Thursday 28 July 2016 16:04, UK
Ever wondered why players wear those black vests during training? As the 2016/17 season draws closer, Sky Sports investigate the cutting-edge technology being used by Premier League clubs...
Pre-season is a crucial period as clubs prepare for the new campaign, but how do they make sure their players are in peak physical condition for the gruelling months ahead?
Pep Guardiola has banned pizza and fruit juice at Manchester City while Antonio Conte is reportedly pushing his players to new extremes at Chelsea, but for many of the biggest sides at home and abroad, cutting-edge technology from STATSports is at the heart of preparations.
The Northern Ireland-based company, founded in 2007, have become a pioneering influence in the sports science industry, and their player tracking and analysis equipment is used by 14 Premier League clubs, a host of international teams and European giants such as Barcelona and Juventus.
The key component of the system is the Viper pod, a matchbox-sized GPS device which sits between the shoulder blades, where it monitors heart rate and measures various aspects of physiological performance. The black vests which hold them in place have become a common sight on training grounds up and down the country, and the pods can be worn during matches, too.
Lionel Messi was seen wearing a Viper pod in the opening games of last season as Barcelona carefully eased him back into domestic action after an arduous summer at the Copa America, and the technology's popularity has risen sharply in recent years. Richard Byrne, the head of business development at STATSports, explains how it works.
"Its function is to collect all of a player's performance data," Byrne tells Sky Sports. "That means basic things like distance covered and running speed, but also more in-depth metrics we have developed such as step balance and stress loads, really intricate details on performance, fitness and well-being."
The pods collect vast quantities of data which is picked up by an antennae at the side of the pitch and processed by STATSports software. Coaching staff then use the live stats to monitor performance, allowing them to compile reports and make informed decisions on what players should and shouldn't be doing on the pitch.
Sunderland are one of the Premier League clubs using the equipment. "We use it every day, in every session, and we've used it in every pre-season game so far this summer," their first team sports scientist Paul Walsh tells Sky Sports. "It's quite an integral part of the whole backroom team's work.
"The GPS gear has just become part of the players' kit for training now," adds Walsh. "They've got their boots, shorts, socks, and their GPS vests and heart rate monitors. It's just become a staple throughout much of the Premier League. You see players with the vests on all over the place."
The technology allows clubs like Sunderland to tailor their players' workloads individually and fine-tune their training through the week. "Every day we'll have a different flavour to it," explains Walsh. "The further away you are from a game, the more work will go in on the training field. So as you get closer to the game, the workload will taper off so the players are fresh."
As well as heart rate and distance covered, Sunderland use the equipment to monitor metrics such as high speed running, acceleration and deceleration. Their former manager Sam Allardyce is known for his keen interest in sports science, and Walsh says the newly-appointed David Moyes has already expressed similar enthusiasm.

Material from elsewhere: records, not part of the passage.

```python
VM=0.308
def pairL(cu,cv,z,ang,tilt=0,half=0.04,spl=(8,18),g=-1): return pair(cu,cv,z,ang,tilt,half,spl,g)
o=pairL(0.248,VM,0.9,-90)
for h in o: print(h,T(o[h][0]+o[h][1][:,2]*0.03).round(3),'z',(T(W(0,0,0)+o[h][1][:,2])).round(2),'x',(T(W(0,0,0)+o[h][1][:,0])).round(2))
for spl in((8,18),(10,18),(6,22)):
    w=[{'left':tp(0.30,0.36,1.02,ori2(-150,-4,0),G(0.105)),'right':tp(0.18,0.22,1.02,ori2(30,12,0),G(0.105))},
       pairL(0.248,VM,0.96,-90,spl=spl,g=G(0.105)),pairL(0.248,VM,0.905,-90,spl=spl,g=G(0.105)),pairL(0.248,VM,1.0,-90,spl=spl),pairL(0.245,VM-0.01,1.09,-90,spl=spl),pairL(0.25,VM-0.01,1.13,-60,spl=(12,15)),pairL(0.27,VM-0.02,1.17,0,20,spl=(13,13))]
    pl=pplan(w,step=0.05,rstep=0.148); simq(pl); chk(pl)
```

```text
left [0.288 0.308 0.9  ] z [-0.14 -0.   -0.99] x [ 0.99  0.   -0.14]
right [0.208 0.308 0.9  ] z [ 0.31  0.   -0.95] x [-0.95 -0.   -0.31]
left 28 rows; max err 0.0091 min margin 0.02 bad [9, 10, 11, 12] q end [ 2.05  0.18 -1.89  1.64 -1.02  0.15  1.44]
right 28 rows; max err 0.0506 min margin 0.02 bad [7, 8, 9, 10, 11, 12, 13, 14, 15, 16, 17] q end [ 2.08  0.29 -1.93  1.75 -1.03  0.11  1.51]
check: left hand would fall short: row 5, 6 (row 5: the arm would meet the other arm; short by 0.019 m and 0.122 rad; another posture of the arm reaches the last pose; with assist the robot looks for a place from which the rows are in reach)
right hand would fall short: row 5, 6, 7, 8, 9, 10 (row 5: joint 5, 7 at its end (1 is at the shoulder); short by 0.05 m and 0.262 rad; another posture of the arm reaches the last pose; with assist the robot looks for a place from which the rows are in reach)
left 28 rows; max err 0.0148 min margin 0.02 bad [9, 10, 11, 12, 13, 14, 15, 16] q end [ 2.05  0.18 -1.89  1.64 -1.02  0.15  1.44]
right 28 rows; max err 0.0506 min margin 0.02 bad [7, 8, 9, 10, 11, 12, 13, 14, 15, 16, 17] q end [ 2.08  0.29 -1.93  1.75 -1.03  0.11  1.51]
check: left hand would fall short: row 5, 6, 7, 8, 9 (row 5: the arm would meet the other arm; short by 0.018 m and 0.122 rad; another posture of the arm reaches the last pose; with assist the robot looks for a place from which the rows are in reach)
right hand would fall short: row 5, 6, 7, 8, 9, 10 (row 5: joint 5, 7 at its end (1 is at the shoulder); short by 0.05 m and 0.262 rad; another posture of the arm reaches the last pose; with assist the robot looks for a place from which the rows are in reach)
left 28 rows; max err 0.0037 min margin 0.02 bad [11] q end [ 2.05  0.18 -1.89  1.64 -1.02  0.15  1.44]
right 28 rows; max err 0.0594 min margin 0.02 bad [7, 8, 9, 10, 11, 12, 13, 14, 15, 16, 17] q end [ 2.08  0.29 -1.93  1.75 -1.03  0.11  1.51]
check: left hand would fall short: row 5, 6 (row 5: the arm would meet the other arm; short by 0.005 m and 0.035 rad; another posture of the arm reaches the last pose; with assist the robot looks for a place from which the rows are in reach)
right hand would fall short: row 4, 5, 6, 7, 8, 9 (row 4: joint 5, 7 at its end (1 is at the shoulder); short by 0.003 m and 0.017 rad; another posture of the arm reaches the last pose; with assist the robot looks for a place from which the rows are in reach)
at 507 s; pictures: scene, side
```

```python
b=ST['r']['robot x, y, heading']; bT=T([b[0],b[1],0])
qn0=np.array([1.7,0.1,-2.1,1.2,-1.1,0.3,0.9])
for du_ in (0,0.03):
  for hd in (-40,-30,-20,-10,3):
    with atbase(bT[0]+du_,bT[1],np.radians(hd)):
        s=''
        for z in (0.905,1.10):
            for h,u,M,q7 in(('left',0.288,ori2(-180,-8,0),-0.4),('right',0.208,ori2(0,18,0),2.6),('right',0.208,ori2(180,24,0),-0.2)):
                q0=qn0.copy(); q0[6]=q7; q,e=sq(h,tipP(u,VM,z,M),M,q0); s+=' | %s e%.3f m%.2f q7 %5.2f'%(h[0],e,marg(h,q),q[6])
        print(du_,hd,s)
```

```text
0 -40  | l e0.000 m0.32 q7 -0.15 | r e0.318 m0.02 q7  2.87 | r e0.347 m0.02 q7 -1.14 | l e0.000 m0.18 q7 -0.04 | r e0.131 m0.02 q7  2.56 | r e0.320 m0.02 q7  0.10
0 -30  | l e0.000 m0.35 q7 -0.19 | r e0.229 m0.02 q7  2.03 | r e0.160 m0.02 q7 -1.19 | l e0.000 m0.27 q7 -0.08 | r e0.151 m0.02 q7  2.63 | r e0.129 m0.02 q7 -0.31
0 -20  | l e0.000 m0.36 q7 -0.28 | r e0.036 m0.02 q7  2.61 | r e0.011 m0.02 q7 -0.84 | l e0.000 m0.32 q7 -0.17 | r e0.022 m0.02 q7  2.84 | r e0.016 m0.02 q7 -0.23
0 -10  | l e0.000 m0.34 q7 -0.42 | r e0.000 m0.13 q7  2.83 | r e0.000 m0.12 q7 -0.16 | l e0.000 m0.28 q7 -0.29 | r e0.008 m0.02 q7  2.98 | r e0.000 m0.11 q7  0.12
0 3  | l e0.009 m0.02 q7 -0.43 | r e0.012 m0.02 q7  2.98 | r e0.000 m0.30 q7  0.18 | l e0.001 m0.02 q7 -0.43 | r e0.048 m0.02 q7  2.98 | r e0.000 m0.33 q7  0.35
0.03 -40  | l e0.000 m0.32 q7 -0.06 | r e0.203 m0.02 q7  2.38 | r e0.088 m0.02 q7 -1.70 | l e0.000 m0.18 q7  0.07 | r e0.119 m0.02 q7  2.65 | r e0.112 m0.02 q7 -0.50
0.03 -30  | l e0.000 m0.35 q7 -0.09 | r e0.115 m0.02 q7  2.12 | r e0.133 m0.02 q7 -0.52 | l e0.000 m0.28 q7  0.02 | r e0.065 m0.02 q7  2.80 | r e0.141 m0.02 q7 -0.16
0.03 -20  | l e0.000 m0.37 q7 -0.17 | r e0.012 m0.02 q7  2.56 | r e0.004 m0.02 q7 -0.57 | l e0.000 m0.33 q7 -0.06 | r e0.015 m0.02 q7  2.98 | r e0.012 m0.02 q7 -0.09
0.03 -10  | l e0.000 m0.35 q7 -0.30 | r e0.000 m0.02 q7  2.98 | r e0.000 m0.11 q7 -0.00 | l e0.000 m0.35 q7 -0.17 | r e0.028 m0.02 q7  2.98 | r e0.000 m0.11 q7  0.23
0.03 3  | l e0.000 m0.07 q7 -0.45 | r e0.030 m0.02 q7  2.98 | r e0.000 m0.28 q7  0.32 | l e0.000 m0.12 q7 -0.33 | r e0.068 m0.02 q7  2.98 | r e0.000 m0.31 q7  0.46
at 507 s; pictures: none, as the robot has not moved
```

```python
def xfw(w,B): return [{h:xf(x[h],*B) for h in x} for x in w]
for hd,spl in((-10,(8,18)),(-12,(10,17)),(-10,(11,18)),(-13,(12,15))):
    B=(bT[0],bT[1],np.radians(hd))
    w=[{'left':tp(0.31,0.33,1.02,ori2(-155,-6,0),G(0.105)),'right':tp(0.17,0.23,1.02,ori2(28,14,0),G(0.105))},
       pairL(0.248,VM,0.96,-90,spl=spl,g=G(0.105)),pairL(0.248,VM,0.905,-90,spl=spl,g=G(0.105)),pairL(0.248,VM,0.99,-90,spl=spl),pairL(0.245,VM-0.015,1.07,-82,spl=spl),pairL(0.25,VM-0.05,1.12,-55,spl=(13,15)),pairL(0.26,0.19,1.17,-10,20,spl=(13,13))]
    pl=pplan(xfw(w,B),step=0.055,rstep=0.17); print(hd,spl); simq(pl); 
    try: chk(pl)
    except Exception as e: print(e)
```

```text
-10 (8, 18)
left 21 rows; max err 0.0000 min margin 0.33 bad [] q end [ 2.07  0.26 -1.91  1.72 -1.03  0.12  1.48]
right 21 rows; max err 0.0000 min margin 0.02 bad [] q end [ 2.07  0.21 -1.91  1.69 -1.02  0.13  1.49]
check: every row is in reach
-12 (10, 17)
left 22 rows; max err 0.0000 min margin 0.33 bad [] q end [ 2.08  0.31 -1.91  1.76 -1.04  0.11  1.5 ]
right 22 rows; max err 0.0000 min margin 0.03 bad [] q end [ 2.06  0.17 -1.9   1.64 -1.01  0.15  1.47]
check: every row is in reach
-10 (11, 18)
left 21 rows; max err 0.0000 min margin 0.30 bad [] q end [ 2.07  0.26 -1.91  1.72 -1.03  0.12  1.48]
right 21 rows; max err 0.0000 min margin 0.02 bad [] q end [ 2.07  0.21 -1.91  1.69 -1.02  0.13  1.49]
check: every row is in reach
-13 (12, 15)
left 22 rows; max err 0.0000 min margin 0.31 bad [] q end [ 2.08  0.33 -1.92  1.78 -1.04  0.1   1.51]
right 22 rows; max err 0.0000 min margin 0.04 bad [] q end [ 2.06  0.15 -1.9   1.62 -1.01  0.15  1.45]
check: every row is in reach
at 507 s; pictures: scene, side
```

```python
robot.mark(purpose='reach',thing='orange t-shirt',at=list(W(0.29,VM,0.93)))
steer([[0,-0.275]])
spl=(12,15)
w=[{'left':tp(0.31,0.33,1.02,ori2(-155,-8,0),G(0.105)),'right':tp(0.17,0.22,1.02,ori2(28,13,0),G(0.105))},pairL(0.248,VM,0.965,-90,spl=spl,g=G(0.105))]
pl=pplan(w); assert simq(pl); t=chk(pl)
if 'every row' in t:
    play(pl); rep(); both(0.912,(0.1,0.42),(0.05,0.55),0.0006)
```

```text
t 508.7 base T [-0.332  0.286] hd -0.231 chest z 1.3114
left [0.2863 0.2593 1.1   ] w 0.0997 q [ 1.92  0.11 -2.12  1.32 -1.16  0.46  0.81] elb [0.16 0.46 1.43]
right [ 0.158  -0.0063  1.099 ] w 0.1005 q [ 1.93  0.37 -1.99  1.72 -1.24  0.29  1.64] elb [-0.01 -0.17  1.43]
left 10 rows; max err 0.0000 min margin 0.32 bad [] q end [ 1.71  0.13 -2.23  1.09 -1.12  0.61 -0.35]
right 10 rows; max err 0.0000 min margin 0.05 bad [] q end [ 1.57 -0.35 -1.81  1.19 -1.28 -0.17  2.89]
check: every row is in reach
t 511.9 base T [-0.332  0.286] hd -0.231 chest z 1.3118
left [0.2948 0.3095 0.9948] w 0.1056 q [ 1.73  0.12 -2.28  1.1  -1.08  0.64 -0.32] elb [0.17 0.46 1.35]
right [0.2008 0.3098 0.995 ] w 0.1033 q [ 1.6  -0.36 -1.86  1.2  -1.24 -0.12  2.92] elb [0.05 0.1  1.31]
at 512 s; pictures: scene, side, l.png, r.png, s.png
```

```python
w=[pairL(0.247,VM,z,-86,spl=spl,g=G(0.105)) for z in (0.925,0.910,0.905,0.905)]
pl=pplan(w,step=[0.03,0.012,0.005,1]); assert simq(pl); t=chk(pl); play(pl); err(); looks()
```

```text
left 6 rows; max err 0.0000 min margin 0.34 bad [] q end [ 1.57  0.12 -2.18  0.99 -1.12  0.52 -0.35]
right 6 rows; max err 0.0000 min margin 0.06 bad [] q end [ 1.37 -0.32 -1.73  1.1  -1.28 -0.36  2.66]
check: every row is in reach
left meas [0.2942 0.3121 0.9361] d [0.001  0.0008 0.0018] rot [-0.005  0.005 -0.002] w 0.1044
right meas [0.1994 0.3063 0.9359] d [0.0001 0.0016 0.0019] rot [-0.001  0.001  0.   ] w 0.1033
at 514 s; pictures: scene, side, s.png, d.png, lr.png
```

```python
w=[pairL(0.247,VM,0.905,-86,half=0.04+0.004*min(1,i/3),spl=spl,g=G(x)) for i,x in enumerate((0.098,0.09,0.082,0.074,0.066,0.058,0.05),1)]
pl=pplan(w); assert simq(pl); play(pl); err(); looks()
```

"It's very quick and easy to use," he says. "Within 15 minutes of training we've got a report upstairs to the coaching staff and the medical team. So everyone will have an idea how hard each session was for each player. That will then support decisions that are being made throughout the week."
We take a look at the changes Pep Guardiola has made to Manchester City's pre-season.
The technology is also used to assess whether players are at risk of exasperating a fitness issue. Running with more weight on one foot than the other, for example, can be a sign that a player is subconsciously compensating for an injury. "We look out for abnormalities or sudden spikes in the data," says Walsh. "That might be a little red flag to raise a conversation with a player or the medical team."
The idea is to prevent soft-tissue injuries, and Byrne reveals that one of STATSports' major European clients cut their total of such injuries from 44 to just 22 in the year they started using the equipment. "Keeping your players on the pitch is obviously the key to winning at the top level, so that was great to hear," he says.
For the players, it all adds up to constant scrutiny. "There's certainly no hiding place in football anymore, because everything is analysed so much," says Walsh, who adds that the Sunderland squad have embraced the technology wholeheartedly.
"They have really bought into it," he says. "One of the things we provide is maximum speeds from each session, and some of the really quick players love to see who got the quickest speed. They are all really interested in what they do. It does make your life easier when you have that buy-in from the players. We use it to push them on."
From its humble origins as the brainchild of entrepreneurs Alan Clarke and Sean O'Connor in Northern Ireland, STATSports now employs over 60 members of staff and work with some of the biggest clubs in the world. Their expansion has taken them into America, where they work with a host of MLS, NFL and NBA teams, and they are also branching into China.
The expansion continues in Britain, too. In addition to 14 Premier League teams, around half of the clubs in the Championship are now working with STATSports. When the new season gets underway, those embracing the technology will hope to feel the benefit.